Chicago, peu de gens le savent, n'est pas un nom anglais. Il appartient à la langue des Algonquins, une des nombreuses que parlaient les Indiens d'Amérique. Dans cette langue, Chicago veut dire « odeur forte ». Cette dénomination vient de ce que l'endroit aujourd'hui occupé par la ville était à l'origine un vaste champ consacré à la culture des oignons. Pendant des dizaines d'années, les Indiens vécurent en paix à Chicago, sur les rives du lac Michigan, cultivant les oignons, menant paître le bétail jusqu'à l'année 1673 où arriva dans la région un explorateur et cartographe, Louis Joliet, accompagné de Jacques Marquette, un jésuite français. Les deux hommes découvrirent Chicago, vers laquelle se mirent aussitôt à affluer des milliers de colons, comme des fourmis sur un pot de miel. Pendant les cent années suivantes, les colons livrèrent dans tous les coins de l'Amérique d'atroces guerres d'extermination au cours desquelles périrent entre cinq et quinze millions d'Indiens. Il faut nous arrêter sur un paradoxe : ces colons blancs qui ont tué des millions d'Indiens, qui se sont emparés de leur terre et qui ont pillé leur or étaient en même temps des chrétiens convaincus. (incipit, chapitre 1)

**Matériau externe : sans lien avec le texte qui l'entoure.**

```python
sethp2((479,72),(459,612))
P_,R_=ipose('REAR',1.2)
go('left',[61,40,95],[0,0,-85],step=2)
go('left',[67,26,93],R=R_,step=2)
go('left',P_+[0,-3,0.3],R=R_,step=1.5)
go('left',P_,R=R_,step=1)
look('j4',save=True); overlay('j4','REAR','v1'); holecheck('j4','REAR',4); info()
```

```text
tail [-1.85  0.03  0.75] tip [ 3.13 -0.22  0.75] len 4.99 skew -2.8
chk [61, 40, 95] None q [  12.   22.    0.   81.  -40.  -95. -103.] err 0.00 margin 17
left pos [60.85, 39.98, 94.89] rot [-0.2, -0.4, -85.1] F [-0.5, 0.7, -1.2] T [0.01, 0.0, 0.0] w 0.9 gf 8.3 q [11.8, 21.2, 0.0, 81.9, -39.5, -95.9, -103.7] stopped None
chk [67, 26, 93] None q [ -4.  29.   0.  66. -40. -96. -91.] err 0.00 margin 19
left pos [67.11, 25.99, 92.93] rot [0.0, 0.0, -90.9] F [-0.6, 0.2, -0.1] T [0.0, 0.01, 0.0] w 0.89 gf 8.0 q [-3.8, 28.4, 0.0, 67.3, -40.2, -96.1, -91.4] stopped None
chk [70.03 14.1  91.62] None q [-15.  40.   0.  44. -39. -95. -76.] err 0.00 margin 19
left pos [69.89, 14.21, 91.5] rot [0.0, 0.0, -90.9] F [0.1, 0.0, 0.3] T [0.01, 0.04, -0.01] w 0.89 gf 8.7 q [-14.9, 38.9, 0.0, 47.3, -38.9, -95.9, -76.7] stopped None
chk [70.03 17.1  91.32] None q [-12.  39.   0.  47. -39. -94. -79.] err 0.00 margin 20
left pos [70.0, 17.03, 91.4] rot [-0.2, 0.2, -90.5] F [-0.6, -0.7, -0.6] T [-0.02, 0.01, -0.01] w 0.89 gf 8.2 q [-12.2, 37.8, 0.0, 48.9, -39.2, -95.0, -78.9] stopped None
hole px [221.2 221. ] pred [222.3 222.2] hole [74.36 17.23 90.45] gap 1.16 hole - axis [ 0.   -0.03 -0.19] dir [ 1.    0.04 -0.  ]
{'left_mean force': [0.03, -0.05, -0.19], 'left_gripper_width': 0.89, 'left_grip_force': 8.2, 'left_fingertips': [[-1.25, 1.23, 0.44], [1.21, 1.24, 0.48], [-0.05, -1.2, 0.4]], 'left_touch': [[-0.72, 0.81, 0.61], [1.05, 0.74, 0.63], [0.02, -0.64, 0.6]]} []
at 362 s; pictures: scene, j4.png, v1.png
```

Après six pages sur une brève histoire de Chicago, le premier chapitre présente un des personnages principaux, celui le plus attachant, Cheïma Mohamedi. Docteure en médecine, elle est une jeune femme à l'intelligence exceptionnelle, qui travaille sans relâche, sensible, déterminée et courageuse. Pour tous ses mérites et ses capacités hors du commun, elle a obtenu une bourse pour le département d'histologie (la science des tissus) de la faculté de médecine de l'université de Chicago, Illinois. Étrangement, malgré ce qui précède, le premier chapitre s'achève avec beaucoup d'humour... et la joie que procure la perspective de lire les trente-neuf chapitres suivants.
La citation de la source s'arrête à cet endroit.